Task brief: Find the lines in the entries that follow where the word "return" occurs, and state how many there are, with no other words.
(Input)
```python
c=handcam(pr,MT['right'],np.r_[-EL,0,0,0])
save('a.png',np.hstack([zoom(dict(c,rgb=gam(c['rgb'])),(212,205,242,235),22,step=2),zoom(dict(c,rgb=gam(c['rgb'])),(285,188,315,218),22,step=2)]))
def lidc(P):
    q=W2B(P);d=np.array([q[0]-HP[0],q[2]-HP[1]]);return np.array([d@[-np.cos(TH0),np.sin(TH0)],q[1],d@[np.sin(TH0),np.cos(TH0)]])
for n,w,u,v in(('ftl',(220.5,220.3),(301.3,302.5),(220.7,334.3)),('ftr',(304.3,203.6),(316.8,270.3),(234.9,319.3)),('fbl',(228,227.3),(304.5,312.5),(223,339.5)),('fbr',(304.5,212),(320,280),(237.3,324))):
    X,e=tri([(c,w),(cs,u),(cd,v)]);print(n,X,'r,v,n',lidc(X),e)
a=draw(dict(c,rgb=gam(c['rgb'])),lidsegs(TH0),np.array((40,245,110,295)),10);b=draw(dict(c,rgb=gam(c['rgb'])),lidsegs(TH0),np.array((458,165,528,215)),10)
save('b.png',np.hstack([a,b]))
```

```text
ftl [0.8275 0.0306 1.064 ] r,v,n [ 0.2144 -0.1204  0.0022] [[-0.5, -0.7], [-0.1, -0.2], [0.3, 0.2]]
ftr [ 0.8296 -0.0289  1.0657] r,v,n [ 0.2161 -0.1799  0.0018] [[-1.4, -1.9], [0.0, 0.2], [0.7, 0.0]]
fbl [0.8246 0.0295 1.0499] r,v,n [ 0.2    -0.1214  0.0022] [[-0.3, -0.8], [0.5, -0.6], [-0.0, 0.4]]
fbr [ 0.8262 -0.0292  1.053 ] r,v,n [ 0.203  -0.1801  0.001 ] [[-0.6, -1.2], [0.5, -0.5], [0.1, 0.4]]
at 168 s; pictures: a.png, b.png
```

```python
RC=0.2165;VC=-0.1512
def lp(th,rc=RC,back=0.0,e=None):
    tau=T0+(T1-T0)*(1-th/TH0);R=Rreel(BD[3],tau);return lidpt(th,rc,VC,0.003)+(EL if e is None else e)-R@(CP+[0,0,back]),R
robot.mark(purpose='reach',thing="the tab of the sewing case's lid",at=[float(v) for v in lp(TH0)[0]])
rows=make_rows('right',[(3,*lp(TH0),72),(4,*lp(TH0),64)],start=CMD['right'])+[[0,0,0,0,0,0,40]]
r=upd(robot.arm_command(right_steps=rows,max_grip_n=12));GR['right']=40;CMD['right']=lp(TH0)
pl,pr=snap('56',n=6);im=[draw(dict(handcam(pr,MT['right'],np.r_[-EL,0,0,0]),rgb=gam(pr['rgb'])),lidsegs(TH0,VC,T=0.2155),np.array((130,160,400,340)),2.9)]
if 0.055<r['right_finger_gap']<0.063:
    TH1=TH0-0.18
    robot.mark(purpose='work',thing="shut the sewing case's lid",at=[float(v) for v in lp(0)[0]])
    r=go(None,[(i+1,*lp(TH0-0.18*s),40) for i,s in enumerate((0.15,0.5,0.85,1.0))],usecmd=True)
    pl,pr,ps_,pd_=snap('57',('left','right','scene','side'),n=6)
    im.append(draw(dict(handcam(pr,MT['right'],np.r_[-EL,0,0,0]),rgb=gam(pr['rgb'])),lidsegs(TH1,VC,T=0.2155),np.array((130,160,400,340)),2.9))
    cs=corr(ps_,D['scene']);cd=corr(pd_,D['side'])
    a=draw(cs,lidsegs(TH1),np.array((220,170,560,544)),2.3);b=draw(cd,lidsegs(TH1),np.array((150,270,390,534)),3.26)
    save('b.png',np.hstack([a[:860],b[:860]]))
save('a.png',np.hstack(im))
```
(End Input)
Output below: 2